Por Alfonso García Sevilla

Desde su creación en 1987 la Feria Internacional del Libro de Guadalajara (FIL), cuenta con un promedio anual de más de dos mil casas editoriales de 47 países; el programa contempla alrededor de mil horas de actividades; se realizan 630 presentaciones de libros y más de cien mil jóvenes la visitan cada año. Esta Feria deja en Guadalajara una derrama económica superior a los 330 millones de dólares al año.

Un esfuerzo importante que año con año realiza la Universidad de Guadalajara (UdeG) y que recientemente fue reconocida con el Premio Princesa de Asturias de Comunicación y Humanidades, en reconocimiento a sus más de tres décadas como referente cultural, social y político en el mundo de habla hispana, por lo que resulta increíble que hoy se convierta en un blanco de ataque de la 4T al acusarla de ser “portavoz del pensamiento conservador” que va en contra del actual gobierno federal.
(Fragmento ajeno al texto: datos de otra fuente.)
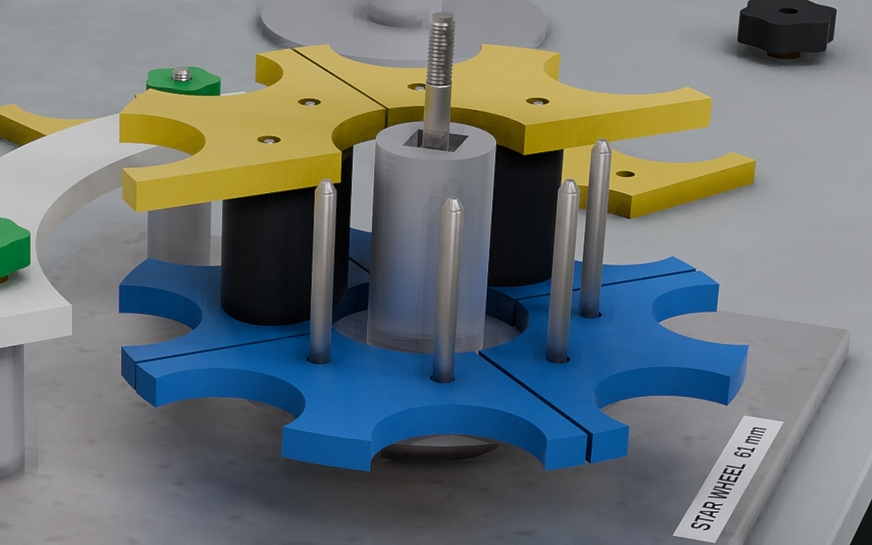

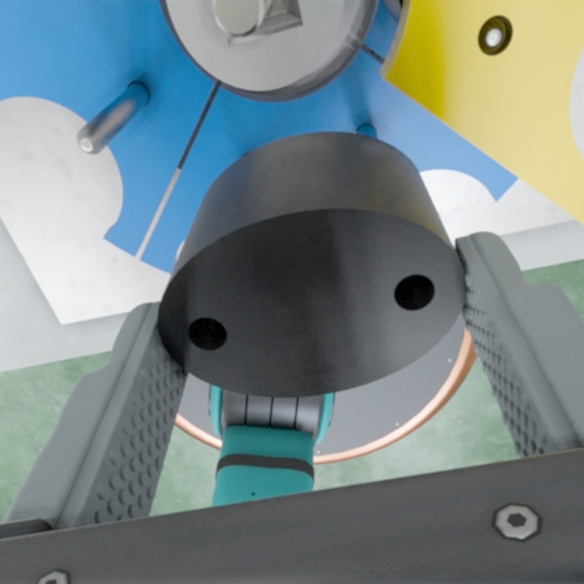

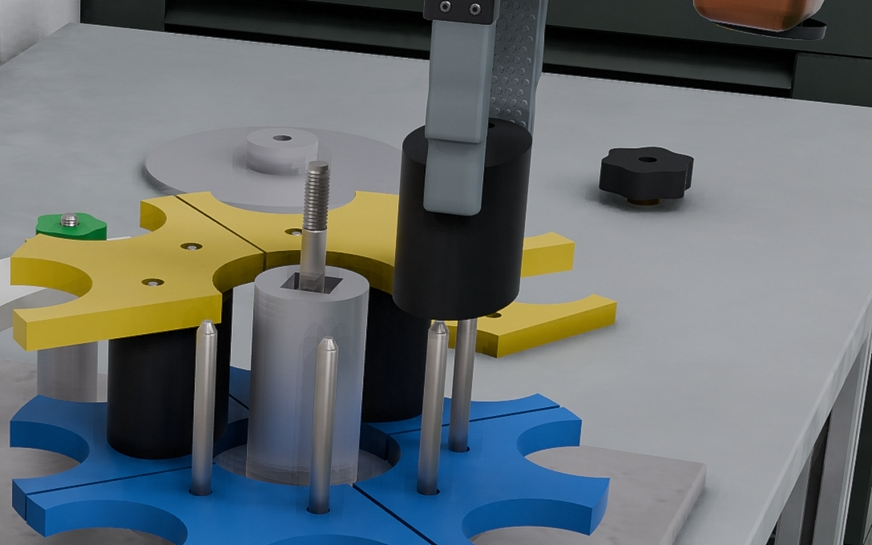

En un país como el nuestro, donde la deserción escolar es mayúscula, donde el nivel promedio de educación es de tercero de secundaria, donde cada mexicano lee en promedio 3 libros (dato que dudo mucho así sea) se vuelve fundamental el acercar y difundir la lectura a la población. Coinciden múltiples estudios científicos en que esta actividad es fundamental en el desarrollo cognitivo del ser humano, además de que mejora la empatía, forja un sentido crítico y estimula la creatividad, entre otros beneficios.

México requiere una transformación integral, no la demagógica “Cuarta Transformación” que encabeza AMLO. Una revolución de tal envergadura solo es capaz de lograrse con un fundamento primario en la educación. Si alguien habla de cambiar al país y lograr una sociedad más justa, son las aulas y un paradigma educativo acorde a la realidad mundial la meta a lograr. Si no se inicia con esto, no podemos hablar de justicia social.

Sin duda la cultura y la educación siempre han estado fuera del radar de los políticos, son vistos como artículos no esenciales, no dan votos, no se les asignan los presupuestos suficientes para beneficio del ciudadano, ni se pretende que sean puntales de sus gestiones. Lejos de atacar esfuerzos reconocidos a nivel internacional deberían al menos de respetar su esencia y fortalecerla.

Si no son capaces de entender la trascendencia de la FIL, al menos respeten un espacio de diversidad cultural y política y no sigan exhibiendo su ignorancia a lo que las expresiones de la sociedad en todos sus ámbitos pueden generar para tener un mejor país. Y si acusan de algo, prueben y actúen, no se queden en las bravatas y descalificaciones baratas.   

¡Ah! Y si no les gusta, hagan una que la supere. Recursos tienen, voluntad y capacidad, lo dudo.